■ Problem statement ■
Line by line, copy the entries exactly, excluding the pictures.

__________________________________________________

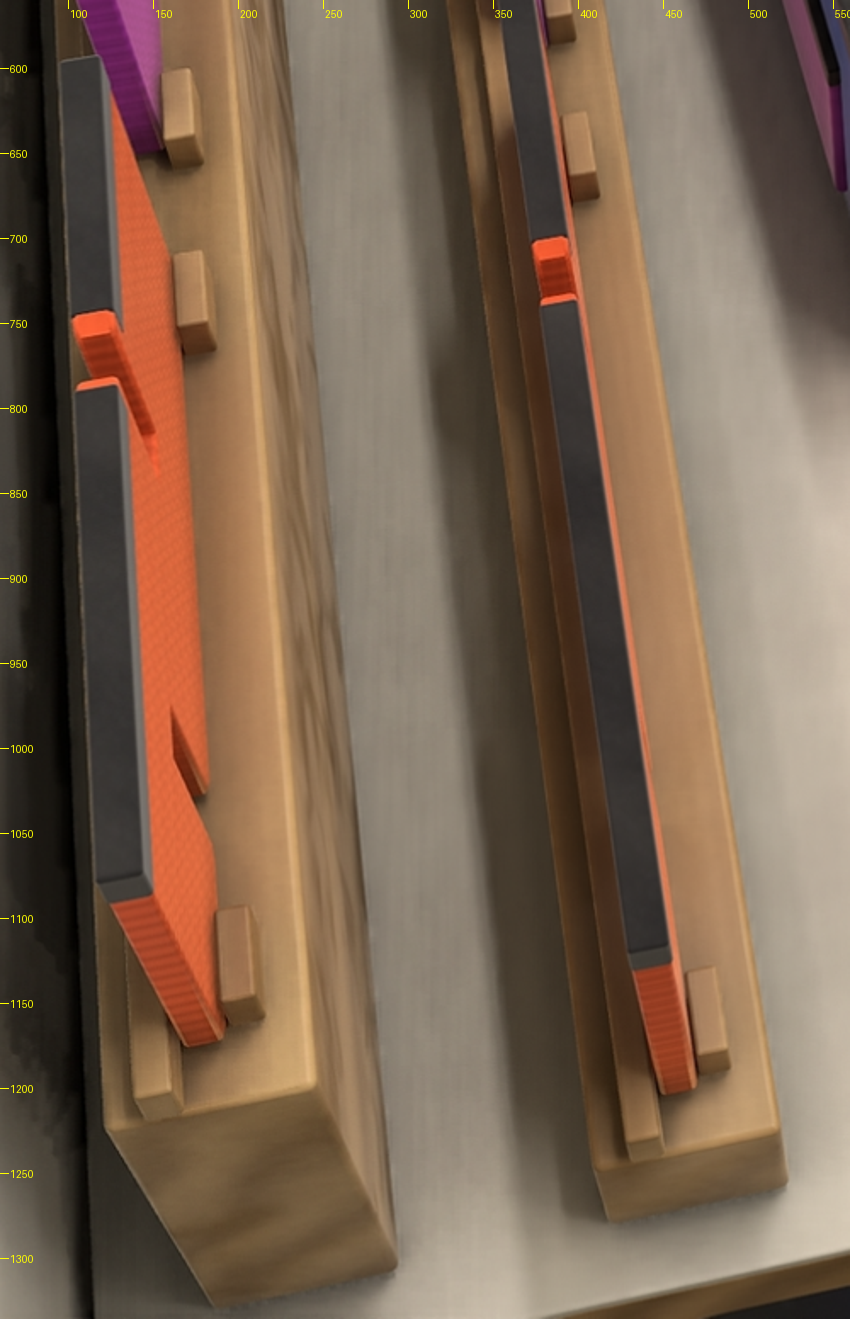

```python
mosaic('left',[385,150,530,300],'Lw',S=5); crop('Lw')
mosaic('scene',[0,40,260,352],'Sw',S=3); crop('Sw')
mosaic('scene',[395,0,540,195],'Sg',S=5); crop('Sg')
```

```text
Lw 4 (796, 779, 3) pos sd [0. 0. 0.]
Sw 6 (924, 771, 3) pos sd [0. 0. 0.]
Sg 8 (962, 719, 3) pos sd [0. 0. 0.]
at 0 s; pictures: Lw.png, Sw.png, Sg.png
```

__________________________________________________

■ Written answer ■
```python
mosaic('left',[385,150,530,300],'Lw',S=5); crop('Lw')
mosaic('scene',[0,40,260,352],'Sw',S=3); crop('Sw')
mosaic('scene',[395,0,540,195],'Sg',S=5); crop('Sg')
```

```text
Lw 4 (796, 779, 3) pos sd [0. 0. 0.]
Sw 6 (924, 771, 3) pos sd [0. 0. 0.]
Sg 8 (962, 719, 3) pos sd [0. 0. 0.]
at 0 s; pictures: Lw.png, Sw.png, Sg.png
```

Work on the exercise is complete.